The more interesting question is how.
At @BTCPrague, we discuss whether Bitcoin’s path forward is driven primarily by adoption and savings, or by capital flowing in through global credit markets.
We also tackle mNAV, concerns around dilution, and Bitcoin per share.
TIMESTAMPS:
00:00 Why Michael Saylor calls this the most exciting year in Bitcoin history
2:34 Setting the record straight: why Strategy sold 32 Bitcoin
3:55 How Strategy works like a reserve bank built on Bitcoin
6:58 How the company turns Bitcoin gains into payouts - without the tax hit
9:12 Answering the short sellers
11:40 Why a better credit rating could put Strategy in the S&P 500
13:27 Saylor responds to his critics on X
14:47 The constant balancing act: chasing growth without taking on too much risk
16:22 The balance sheet explained: what the company actually owes
20:56 What “digital credit” really means, in plain terms
24:06 What it really costs to raise money
27:31 The trade-off: more Bitcoin per share vs. more risk
41:07 Why idealism alone won’t get Bitcoin there - but big money can
49:42 The “AI summer” pulling money away and when it flows back to Bitcoin
Bitcoin can be many things at once:
• A censorship-resistant monetary network
• A savings technology
• A corporate treasury asset
• A sovereign reserve asset
• A global settlement network
• A self-custody tool
• A hedge against monetary debasement
I don’t view these use cases as competing with one another. They reinforce each other.

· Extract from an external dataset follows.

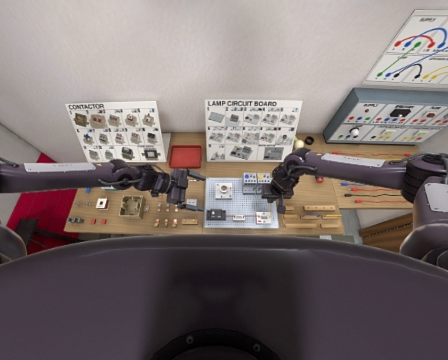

The activist escaping capital controls, the family preserving purchasing power, the business holding Bitcoin on its balance sheet, and the nation-state diversifying reserves are all participating in the same truth-based system. They may have different motivations, but they strengthen the same network.
Transformative technologies spread through incentives, not ideology.
Most people did not adopt the internet because they cared about free speech or understood TCP/IP.
Most people did not adopt smartphones because they believed in distributed computing.
Most people did not adopt GPS because they were fascinated by satellites.
They adopted technologies that solved problems and improved their lives.
The same is true of Bitcoin.
Most corporations are not going to buy Bitcoin because they have read Hayek, Mises, or Rothbard. They are going to buy Bitcoin because they believe it is the best treasury asset available to them.
Markets don’t require ideological alignment to produce systemic change.
The internet didn’t transform the world because billions of people shared the same philosophy. It transformed the world because billions of people, pursuing their own interests, adopted a superior technology.
Bitcoin is likely to spread the same way.
Some people will adopt it for freedom.
Some for savings.
Some for treasury management.
Some for speculation.
Some because their company owns it.
Some because their government owns it.
The motivation is less important than the outcome.
Every time capital moves from a fiat-denominated store of value into Bitcoin, the network becomes deeper, more liquid, more secure, and more resilient.
A corporation buying Bitcoin for treasury purposes may not be explicitly trying to separate money and state. But when millions of individuals, companies, institutions, and eventually governments voluntarily choose Bitcoin over fiat assets, that is exactly what is happening.
That is not a distraction from separating money and state.
It is the mechanism by which it actually happens over the long-term. As capital moves from government-managed monetary systems into Bitcoin, control over money shifts from political institutions to an open network governed by transparent rules and voluntary participation.